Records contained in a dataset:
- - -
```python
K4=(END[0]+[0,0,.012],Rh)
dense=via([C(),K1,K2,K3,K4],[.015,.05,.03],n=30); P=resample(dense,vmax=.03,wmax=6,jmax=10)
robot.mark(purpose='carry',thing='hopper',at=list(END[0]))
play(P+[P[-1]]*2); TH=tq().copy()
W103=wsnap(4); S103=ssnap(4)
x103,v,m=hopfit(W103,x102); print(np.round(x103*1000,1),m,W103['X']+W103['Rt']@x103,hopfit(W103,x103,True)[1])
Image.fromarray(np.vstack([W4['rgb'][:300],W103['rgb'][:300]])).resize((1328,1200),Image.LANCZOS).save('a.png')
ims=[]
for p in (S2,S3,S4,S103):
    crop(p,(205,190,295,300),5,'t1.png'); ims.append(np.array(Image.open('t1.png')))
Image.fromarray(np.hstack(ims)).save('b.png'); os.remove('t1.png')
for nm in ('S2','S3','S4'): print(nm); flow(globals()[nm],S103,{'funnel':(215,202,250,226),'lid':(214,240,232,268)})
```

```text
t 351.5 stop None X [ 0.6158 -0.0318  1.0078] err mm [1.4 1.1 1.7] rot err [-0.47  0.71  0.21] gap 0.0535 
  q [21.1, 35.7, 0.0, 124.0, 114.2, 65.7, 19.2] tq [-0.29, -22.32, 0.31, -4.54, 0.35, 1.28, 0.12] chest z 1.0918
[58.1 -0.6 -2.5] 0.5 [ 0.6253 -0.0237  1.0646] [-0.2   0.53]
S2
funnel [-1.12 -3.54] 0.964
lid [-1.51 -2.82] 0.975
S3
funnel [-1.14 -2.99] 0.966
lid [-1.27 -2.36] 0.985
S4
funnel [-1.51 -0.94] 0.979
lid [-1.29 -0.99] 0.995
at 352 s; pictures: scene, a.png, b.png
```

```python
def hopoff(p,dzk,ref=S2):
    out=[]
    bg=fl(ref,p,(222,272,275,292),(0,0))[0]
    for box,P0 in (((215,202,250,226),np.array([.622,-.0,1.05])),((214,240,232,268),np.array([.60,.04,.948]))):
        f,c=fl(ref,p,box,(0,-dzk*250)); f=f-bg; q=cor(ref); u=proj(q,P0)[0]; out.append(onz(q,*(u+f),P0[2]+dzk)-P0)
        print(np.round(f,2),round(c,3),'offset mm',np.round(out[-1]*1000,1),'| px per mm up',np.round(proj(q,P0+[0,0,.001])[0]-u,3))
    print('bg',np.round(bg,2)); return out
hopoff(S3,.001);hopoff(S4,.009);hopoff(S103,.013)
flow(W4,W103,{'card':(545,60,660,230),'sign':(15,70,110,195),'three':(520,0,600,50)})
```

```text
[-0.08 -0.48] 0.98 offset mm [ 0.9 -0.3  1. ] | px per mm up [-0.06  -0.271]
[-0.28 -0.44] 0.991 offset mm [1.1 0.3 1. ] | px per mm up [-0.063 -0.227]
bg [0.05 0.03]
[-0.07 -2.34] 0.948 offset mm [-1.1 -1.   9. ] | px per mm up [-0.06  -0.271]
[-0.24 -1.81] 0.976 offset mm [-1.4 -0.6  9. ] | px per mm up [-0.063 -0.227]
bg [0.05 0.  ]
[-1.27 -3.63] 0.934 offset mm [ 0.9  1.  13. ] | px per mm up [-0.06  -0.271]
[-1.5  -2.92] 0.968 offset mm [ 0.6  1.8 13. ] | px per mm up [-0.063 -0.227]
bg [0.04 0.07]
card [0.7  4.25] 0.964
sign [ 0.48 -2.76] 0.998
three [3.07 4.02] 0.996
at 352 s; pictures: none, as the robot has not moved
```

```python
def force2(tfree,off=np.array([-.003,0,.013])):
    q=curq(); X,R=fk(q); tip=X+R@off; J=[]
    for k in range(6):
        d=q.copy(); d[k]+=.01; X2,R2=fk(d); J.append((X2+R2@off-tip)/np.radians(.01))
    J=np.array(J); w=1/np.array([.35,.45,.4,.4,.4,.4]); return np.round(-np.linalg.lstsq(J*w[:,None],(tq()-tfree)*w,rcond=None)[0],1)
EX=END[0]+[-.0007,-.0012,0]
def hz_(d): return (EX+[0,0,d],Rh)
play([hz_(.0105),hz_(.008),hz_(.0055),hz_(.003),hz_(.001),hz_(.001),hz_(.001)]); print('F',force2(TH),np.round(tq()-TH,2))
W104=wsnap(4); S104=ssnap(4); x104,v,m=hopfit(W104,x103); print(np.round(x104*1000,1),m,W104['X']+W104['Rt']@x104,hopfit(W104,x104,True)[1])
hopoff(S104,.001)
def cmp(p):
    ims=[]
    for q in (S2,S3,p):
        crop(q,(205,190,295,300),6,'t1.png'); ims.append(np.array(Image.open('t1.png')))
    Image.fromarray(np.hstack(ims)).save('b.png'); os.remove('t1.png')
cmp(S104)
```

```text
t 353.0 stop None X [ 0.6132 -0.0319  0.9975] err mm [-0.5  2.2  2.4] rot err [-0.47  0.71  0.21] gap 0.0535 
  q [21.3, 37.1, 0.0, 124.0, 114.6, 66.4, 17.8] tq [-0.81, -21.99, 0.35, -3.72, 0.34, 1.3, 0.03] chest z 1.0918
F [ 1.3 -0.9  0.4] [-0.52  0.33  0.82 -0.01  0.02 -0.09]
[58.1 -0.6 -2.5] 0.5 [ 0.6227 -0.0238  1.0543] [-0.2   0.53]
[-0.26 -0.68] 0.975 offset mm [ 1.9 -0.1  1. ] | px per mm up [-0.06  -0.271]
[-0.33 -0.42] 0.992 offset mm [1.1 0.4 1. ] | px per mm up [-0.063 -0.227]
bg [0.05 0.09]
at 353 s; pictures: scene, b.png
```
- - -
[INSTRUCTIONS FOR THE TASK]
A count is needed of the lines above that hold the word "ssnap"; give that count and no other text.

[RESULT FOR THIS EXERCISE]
2